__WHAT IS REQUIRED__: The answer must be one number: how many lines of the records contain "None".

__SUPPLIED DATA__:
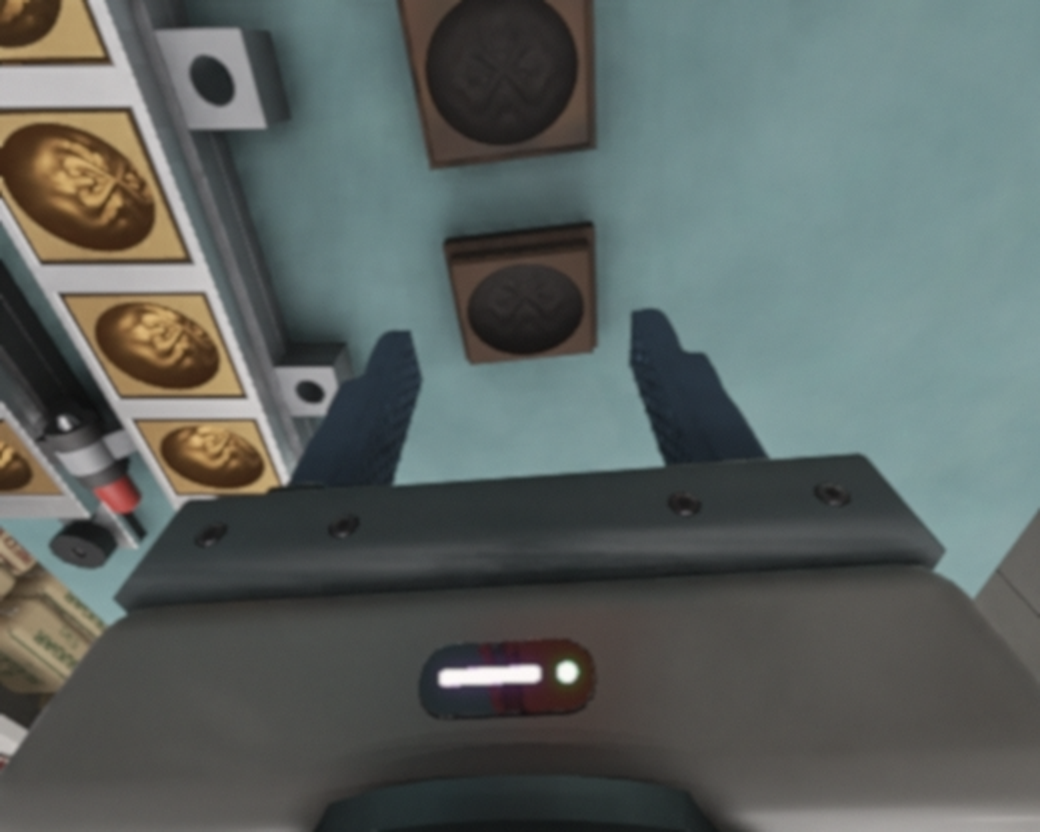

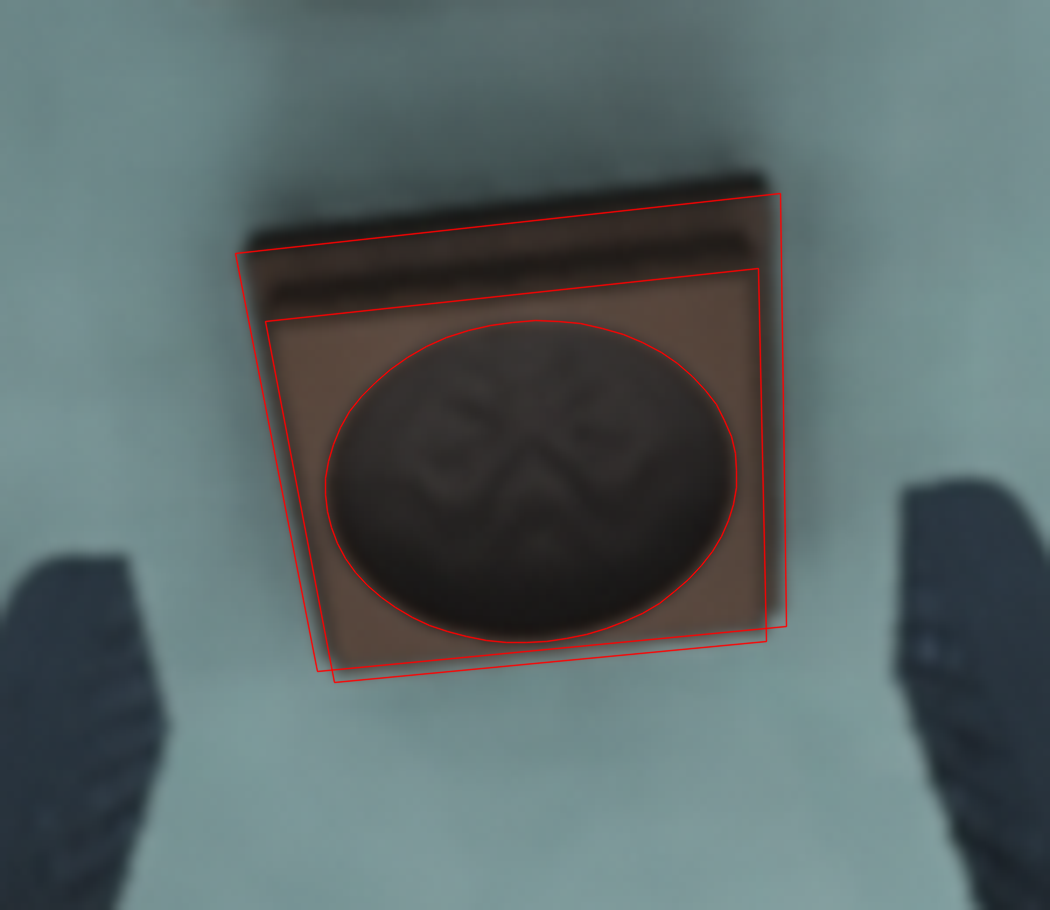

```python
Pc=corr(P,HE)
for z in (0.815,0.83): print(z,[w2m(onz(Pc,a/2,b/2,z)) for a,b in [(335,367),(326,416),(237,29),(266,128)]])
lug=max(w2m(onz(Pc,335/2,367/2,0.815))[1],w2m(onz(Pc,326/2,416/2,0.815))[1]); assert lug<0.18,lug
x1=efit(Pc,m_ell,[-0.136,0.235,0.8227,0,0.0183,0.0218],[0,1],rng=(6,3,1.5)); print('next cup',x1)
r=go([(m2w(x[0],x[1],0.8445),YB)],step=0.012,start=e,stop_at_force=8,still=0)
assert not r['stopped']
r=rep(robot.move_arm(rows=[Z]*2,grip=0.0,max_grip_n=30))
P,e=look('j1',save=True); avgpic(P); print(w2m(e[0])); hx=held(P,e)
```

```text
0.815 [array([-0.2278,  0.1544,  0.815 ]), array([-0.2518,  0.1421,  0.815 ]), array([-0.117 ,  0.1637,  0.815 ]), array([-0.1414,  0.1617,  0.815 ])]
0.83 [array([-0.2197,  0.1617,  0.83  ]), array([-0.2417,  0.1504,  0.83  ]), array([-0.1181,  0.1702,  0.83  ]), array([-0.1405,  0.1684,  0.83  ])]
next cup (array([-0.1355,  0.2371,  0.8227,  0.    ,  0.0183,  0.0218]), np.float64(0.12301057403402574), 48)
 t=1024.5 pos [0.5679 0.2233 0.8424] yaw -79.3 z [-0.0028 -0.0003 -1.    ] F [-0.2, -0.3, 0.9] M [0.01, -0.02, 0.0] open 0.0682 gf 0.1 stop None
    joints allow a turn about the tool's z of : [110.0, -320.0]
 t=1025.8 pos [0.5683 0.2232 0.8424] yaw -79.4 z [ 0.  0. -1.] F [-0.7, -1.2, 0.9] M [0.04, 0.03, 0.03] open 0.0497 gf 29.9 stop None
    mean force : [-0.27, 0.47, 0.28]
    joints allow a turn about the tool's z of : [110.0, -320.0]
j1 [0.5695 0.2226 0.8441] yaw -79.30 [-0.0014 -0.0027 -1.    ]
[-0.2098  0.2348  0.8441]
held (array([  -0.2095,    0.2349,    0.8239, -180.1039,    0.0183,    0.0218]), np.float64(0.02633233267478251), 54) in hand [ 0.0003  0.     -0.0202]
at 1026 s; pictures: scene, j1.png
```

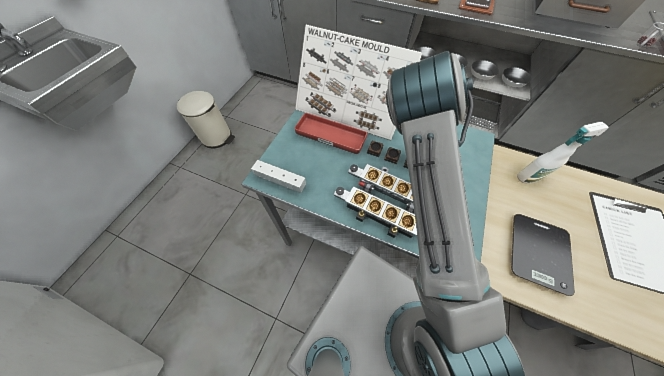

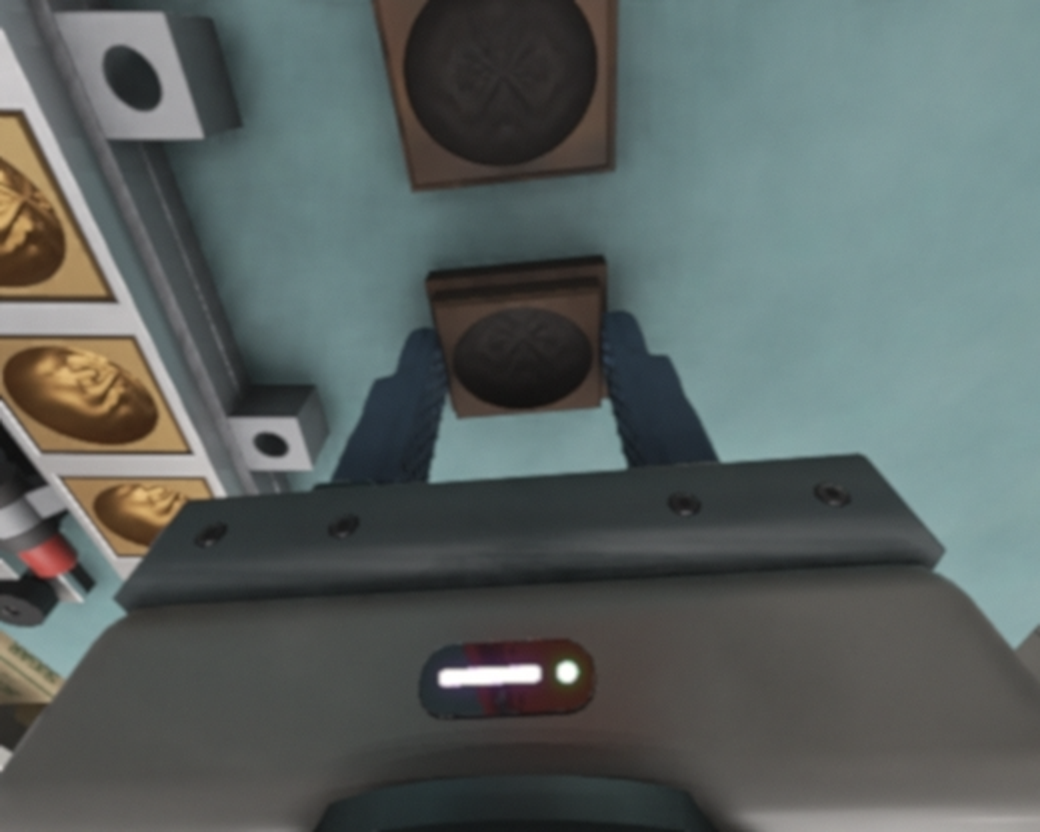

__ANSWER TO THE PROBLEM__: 2